Double Indemnity is without a doubt one of the best films of all time. It is a film of such quality that it could easily be used as an introductory film for those unfamiliar with classic movies. At times, it still feels fresh and almost modern; the film has definitely aged, but it has aged in the best way possible, like cheese or wine. It is a pure joy to watch, absolutely effortless to enjoy. If you’ve never seen Double Indemnity, you’re truly missing out.

Double Indemnity is the Movie of the Month at the Large Association of Movie Blogs (the LAMB)! Head over to the LAMB site for more reviews of Double Indemnity, as well as the LAMBCast podcast discussing the film!

14 comments to Double Indemnity (1944)

  • Phil

    Nice write up. Double Indemnity is great and a favorite of mine. Everyone from MacMurray, Stanwyck and Robinson, despite a smaller role excelled in this film. Stanwyck and MacMurray had great chemistry, having starred in a few films together.
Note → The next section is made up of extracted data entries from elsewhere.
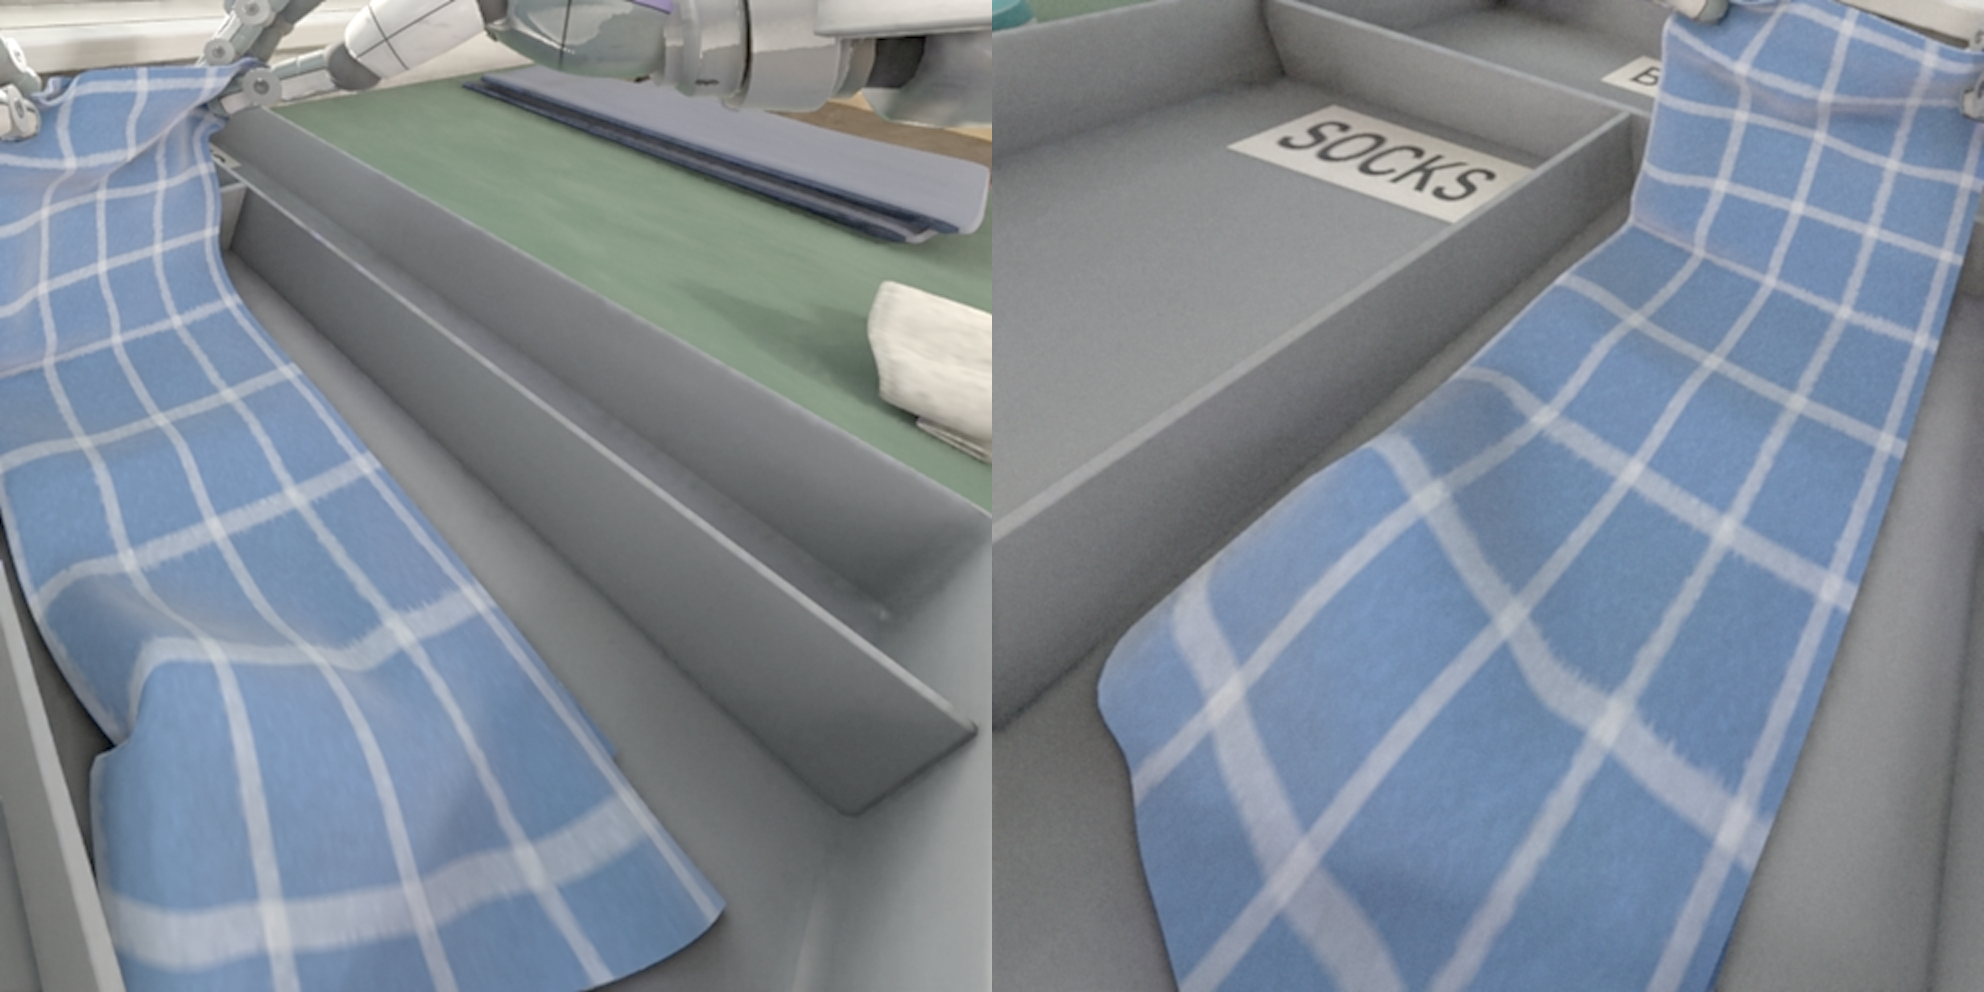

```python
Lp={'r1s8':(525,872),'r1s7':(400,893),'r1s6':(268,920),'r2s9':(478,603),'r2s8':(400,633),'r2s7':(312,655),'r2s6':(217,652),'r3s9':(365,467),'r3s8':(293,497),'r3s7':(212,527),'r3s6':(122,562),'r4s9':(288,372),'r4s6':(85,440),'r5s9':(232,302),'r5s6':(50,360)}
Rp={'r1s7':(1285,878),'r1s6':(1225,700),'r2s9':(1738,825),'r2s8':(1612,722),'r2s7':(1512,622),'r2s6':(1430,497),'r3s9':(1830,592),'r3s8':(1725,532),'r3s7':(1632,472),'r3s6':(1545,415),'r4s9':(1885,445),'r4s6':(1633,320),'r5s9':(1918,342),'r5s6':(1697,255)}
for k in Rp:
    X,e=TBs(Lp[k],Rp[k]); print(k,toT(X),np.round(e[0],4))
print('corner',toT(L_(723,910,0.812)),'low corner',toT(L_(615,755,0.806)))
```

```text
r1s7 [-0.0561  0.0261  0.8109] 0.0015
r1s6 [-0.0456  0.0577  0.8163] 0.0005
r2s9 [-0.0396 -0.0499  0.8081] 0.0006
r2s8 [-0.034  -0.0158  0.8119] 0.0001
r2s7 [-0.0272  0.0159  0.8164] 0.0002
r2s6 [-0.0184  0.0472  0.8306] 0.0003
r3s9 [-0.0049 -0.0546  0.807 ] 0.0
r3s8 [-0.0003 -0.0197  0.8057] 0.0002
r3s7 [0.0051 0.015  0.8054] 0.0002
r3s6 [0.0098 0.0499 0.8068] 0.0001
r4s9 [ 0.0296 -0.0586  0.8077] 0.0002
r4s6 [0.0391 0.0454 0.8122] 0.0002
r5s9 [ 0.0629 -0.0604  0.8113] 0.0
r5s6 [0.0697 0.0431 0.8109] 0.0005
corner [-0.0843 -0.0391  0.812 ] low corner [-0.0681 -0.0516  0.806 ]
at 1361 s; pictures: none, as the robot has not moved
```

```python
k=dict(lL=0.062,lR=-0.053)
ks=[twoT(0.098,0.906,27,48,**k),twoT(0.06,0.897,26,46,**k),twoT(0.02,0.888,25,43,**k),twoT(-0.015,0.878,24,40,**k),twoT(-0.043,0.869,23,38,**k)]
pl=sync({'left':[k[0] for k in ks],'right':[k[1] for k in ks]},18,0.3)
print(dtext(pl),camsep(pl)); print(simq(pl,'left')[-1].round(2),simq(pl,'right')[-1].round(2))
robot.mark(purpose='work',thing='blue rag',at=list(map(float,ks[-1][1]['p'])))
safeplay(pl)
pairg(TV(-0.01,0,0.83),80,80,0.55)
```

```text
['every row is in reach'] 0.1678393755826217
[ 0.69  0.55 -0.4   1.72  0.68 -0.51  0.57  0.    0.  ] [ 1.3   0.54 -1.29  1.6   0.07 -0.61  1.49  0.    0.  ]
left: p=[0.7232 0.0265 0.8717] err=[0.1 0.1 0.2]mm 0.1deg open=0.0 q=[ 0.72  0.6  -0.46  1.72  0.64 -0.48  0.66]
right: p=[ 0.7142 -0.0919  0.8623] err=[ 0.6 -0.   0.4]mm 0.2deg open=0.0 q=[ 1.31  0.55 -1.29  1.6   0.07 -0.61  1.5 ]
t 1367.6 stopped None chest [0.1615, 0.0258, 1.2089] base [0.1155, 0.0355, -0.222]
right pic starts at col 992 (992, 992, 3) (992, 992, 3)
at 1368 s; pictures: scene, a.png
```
    Stanwyck is my all time favorite actress like Jimmy Stewart, she consistently had a great performance (even in flawed films) in all of her films to go with her diverse ability of playing any role.

    Ive noticed a few Wilder movies have the narration in the beginning or the beginning is really the end start (ie. Sunset Blvd) and Wilder uses this tactic very effectively in the films I’ve seen of his. Many other films have used it before and after but few were as engaging as Wilder’s films

    • Thanks, Phil! I’m going to have to dig into those MacMurray/Stanwyck films you mention one of these days, as they are so great together in this. Nice comparison to Jimmy Stewart, I’m not overly familiar with Stanwyck’s filmography, but she’s definitely an actress capable of delivering a wide range of performances.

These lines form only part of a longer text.